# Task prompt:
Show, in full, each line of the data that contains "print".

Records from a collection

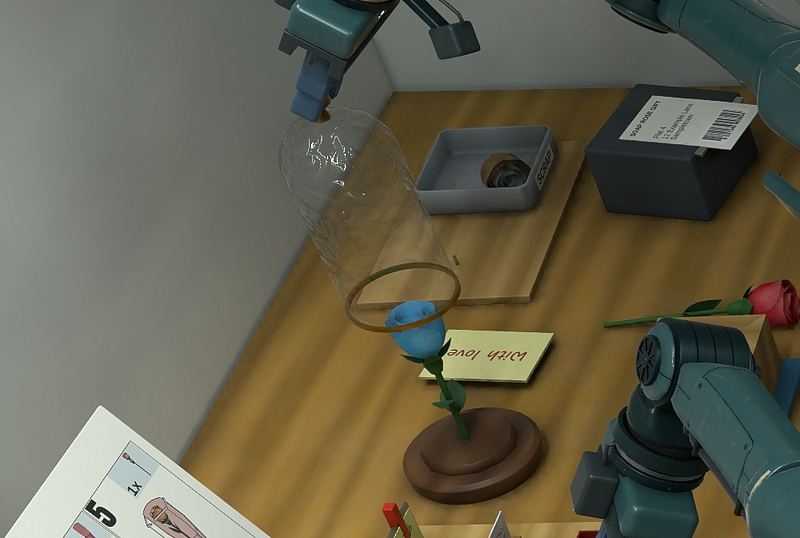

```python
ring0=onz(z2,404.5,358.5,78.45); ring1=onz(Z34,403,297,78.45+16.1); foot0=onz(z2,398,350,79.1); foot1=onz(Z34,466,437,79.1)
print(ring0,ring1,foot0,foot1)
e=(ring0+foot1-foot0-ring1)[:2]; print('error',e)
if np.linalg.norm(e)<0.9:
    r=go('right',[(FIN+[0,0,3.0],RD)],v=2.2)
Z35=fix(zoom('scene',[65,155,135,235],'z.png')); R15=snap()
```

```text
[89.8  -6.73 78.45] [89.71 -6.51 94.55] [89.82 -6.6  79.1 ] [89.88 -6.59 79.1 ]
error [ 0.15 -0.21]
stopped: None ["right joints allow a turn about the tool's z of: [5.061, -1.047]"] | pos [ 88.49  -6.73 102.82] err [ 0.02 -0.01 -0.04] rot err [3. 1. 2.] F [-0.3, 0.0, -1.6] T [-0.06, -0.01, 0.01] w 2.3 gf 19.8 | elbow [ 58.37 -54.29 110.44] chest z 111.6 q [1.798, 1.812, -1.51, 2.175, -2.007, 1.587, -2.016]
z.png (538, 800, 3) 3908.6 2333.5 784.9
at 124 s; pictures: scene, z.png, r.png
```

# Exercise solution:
print(ring0,ring1,foot0,foot1)
e=(ring0+foot1-foot0-ring1)[:2]; print('error',e)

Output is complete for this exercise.